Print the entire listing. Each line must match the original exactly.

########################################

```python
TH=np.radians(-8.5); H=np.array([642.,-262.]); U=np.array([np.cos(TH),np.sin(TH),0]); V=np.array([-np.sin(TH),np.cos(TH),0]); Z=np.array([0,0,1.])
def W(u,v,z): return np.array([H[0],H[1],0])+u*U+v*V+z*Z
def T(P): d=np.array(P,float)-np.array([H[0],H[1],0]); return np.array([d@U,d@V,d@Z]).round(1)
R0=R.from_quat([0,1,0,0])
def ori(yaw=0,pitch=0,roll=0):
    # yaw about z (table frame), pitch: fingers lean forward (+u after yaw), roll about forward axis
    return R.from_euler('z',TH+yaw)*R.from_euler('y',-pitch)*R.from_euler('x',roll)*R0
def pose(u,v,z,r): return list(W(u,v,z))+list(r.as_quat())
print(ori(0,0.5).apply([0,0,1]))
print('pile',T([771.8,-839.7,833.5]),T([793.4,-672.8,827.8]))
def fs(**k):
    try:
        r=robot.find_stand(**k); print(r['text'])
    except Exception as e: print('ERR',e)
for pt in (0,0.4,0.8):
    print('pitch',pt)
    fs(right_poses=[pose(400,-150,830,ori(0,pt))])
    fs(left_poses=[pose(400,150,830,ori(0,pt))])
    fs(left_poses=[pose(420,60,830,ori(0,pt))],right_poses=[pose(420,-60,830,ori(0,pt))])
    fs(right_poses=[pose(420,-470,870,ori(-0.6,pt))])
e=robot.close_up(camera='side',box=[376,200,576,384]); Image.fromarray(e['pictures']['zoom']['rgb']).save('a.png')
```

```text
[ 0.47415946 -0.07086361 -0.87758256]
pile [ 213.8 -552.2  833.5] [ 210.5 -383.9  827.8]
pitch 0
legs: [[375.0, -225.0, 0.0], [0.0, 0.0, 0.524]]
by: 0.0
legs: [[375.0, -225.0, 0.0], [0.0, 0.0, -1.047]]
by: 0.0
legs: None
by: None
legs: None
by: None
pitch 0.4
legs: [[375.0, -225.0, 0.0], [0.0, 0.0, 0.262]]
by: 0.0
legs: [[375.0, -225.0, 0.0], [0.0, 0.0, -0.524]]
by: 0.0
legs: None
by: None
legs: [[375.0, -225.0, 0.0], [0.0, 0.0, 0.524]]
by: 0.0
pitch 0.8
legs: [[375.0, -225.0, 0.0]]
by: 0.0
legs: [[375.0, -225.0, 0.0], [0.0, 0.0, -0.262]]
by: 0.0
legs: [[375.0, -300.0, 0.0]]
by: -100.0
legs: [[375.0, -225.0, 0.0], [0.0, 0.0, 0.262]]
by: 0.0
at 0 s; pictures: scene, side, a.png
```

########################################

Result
```python
TH=np.radians(-8.5); H=np.array([642.,-262.]); U=np.array([np.cos(TH),np.sin(TH),0]); V=np.array([-np.sin(TH),np.cos(TH),0]); Z=np.array([0,0,1.])
def W(u,v,z): return np.array([H[0],H[1],0])+u*U+v*V+z*Z
def T(P): d=np.array(P,float)-np.array([H[0],H[1],0]); return np.array([d@U,d@V,d@Z]).round(1)
R0=R.from_quat([0,1,0,0])
def ori(yaw=0,pitch=0,roll=0):
    # yaw about z (table frame), pitch: fingers lean forward (+u after yaw), roll about forward axis
    return R.from_euler('z',TH+yaw)*R.from_euler('y',-pitch)*R.from_euler('x',roll)*R0
def pose(u,v,z,r): return list(W(u,v,z))+list(r.as_quat())
print(ori(0,0.5).apply([0,0,1]))
print('pile',T([771.8,-839.7,833.5]),T([793.4,-672.8,827.8]))
def fs(**k):
    try:
        r=robot.find_stand(**k); print(r['text'])
    except Exception as e: print('ERR',e)
for pt in (0,0.4,0.8):
    print('pitch',pt)
    fs(right_poses=[pose(400,-150,830,ori(0,pt))])
    fs(left_poses=[pose(400,150,830,ori(0,pt))])
    fs(left_poses=[pose(420,60,830,ori(0,pt))],right_poses=[pose(420,-60,830,ori(0,pt))])
    fs(right_poses=[pose(420,-470,870,ori(-0.6,pt))])
e=robot.close_up(camera='side',box=[376,200,576,384]); Image.fromarray(e['pictures']['zoom']['rgb']).save('a.png')
```

```text
[ 0.47415946 -0.07086361 -0.87758256]
pile [ 213.8 -552.2  833.5] [ 210.5 -383.9  827.8]
pitch 0
legs: [[375.0, -225.0, 0.0], [0.0, 0.0, 0.524]]
by: 0.0
legs: [[375.0, -225.0, 0.0], [0.0, 0.0, -1.047]]
by: 0.0
legs: None
by: None
legs: None
by: None
pitch 0.4
legs: [[375.0, -225.0, 0.0], [0.0, 0.0, 0.262]]
by: 0.0
legs: [[375.0, -225.0, 0.0], [0.0, 0.0, -0.524]]
by: 0.0
legs: None
by: None
legs: [[375.0, -225.0, 0.0], [0.0, 0.0, 0.524]]
by: 0.0
pitch 0.8
legs: [[375.0, -225.0, 0.0]]
by: 0.0
legs: [[375.0, -225.0, 0.0], [0.0, 0.0, -0.262]]
by: 0.0
legs: [[375.0, -300.0, 0.0]]
by: -100.0
legs: [[375.0, -225.0, 0.0], [0.0, 0.0, 0.262]]
by: 0.0
at 0 s; pictures: scene, side, a.png
```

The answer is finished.